その日もいつものようにサクッと引き取って帰りたかったのだが、前には大量の荷物を出しているお客さんが。
お店にいる店員さんは一人きりだ。
少し待てば終わるだろうと店のガラス戸の前で音楽を聴きながら待っていたが、一向に終わらない。
一曲丸々聴き終わりあきらめて帰ろうかと思ったが、ここで帰ってはなぜか格好悪い気がして帰れない。
やがて別のお客さんがやってきて、こちらの気も知らず私を追い越しズケズケと店へ入ったが、大量の荷物を出すお客さんを見て帰ってしまった。
音楽プレーヤーから流れる曲は三曲目に突入していた。
さすがにもうあきらめて帰ろうかと思ったが、そこで帰ってしまえば店員さんを申し訳ない気持ちにさせてしまうと思い、帰れない。

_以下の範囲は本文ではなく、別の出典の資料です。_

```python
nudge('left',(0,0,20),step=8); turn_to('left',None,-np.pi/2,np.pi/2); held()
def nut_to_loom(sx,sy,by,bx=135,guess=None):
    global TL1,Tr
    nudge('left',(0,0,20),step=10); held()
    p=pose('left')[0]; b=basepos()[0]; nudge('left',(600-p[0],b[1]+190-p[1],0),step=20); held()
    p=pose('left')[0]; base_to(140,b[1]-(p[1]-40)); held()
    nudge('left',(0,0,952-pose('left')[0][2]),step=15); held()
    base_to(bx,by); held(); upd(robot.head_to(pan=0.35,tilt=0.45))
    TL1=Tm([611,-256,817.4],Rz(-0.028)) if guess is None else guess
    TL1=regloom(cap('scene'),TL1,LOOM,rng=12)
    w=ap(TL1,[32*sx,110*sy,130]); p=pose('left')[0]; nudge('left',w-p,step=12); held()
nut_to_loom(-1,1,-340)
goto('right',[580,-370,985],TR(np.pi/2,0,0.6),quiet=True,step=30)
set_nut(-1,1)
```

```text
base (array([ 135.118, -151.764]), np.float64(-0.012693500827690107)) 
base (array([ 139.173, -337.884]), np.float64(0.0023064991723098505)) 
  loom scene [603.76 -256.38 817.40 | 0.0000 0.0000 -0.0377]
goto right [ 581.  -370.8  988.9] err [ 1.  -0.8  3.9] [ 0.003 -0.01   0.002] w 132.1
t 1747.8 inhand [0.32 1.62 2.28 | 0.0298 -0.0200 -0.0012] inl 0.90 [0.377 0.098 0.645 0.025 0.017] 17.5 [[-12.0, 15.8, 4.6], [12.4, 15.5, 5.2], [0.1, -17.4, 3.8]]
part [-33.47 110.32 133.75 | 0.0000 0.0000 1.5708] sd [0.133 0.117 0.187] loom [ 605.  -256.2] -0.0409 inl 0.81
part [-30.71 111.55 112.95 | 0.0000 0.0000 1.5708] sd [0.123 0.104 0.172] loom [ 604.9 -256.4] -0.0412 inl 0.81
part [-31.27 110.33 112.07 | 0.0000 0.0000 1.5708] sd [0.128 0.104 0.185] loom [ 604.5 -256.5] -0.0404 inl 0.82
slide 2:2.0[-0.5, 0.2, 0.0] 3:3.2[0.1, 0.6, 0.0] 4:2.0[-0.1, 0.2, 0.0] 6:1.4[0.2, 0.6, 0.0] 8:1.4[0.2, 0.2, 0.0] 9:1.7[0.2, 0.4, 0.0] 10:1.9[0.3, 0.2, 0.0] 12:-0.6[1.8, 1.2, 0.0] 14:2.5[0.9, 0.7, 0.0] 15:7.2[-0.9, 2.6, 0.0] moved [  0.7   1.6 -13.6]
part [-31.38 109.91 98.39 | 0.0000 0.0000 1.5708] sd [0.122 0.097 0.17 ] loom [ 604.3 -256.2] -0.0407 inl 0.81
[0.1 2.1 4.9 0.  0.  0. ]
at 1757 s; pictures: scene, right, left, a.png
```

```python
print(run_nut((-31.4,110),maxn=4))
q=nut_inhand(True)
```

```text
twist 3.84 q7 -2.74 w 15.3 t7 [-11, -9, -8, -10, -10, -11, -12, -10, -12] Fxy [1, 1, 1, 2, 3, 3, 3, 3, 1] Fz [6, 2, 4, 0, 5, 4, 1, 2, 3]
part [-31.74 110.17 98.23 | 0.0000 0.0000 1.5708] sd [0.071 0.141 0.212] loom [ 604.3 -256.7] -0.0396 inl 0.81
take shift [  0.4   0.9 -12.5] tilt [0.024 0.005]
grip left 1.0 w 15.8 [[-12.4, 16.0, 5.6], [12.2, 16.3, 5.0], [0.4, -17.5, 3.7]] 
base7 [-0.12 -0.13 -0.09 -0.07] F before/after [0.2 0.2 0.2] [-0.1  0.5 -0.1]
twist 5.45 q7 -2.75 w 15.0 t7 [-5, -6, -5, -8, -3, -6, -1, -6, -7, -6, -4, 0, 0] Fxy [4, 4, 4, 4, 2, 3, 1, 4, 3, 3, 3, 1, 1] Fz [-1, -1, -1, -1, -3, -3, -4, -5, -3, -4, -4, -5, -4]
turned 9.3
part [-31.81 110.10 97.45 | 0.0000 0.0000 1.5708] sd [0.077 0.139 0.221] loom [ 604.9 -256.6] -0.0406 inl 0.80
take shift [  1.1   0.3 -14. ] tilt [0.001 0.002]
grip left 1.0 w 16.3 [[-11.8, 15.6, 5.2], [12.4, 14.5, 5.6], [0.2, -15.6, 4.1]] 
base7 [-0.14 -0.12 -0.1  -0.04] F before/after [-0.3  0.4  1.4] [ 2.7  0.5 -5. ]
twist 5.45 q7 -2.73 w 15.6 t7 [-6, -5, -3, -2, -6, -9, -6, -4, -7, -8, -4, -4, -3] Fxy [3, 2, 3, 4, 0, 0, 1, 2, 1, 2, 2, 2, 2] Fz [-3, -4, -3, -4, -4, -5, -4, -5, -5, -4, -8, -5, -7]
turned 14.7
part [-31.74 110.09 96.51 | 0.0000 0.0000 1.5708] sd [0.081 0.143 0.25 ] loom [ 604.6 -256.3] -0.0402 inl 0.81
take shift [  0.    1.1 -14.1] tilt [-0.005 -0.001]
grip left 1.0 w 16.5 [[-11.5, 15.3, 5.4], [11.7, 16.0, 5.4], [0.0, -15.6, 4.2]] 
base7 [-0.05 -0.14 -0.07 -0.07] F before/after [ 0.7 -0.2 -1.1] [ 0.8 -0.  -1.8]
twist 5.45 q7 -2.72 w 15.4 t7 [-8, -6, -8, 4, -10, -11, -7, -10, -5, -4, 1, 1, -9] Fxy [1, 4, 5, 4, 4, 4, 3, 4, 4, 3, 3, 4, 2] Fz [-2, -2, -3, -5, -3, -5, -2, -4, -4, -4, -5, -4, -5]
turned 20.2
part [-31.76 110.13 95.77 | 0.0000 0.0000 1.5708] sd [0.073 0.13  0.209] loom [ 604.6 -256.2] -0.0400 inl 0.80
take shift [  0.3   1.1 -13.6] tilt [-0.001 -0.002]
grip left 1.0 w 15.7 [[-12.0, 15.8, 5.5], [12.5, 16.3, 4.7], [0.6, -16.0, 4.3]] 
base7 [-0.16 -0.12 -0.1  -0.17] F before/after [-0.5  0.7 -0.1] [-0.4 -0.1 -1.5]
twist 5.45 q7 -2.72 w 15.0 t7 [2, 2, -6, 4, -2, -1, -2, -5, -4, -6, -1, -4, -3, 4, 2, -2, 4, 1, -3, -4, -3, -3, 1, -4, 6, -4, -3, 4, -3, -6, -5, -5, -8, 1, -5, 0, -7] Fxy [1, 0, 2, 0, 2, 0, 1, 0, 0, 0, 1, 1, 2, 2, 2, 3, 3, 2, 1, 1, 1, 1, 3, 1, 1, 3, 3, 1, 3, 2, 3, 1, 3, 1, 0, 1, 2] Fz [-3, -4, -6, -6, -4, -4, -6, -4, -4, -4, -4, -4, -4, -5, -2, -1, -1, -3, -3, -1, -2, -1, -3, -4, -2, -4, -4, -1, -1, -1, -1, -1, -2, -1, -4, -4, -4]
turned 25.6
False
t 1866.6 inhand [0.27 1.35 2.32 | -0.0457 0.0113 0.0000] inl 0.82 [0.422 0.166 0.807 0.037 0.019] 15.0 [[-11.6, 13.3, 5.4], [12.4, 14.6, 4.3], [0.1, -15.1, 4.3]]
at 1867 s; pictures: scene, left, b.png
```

その後に予定があることで気持ちが急いて、足が貧乏揺すりを刻む。
四曲目に入ったとき、大量の荷物を出していた前のお客さんがようやく私の存在を認識した。
五曲目、六曲目…
ついに前のお客さんの用事が終わり、店から出てきた。
すれ違いざまに
「すみません」
と言ったので、私は「いえいえ」と応えた。
店に入り、Yシャツを受け取った。
店員さんが
「すみませんでした」
と言うので、私は
「いえいえ」
と応えた。
帰りながら考えた。
誰が悪かったのだろうと。
当然の権利を行使したにすぎない前のお客さんか、何をミスをしたわけでもない店員さんか、普段ならまったく問題のない一人体制というシフトを敷いたお店か。
はたまた前のお客さんと店員さんを申し訳ない気持ちにさせてしまった私が悪いのか。
きっと、誰も悪くない。
むしろ、何も起きていない。
どこかに目くじらを立てて何かが起きたと誰かを責めることはできるけれど、今日のところはきっと何も起きていない。
何も起きていない夕暮れ、角のない白い月が綺麗に見えていた。
スラックスもクリーニングに出さなくちゃと思い出した。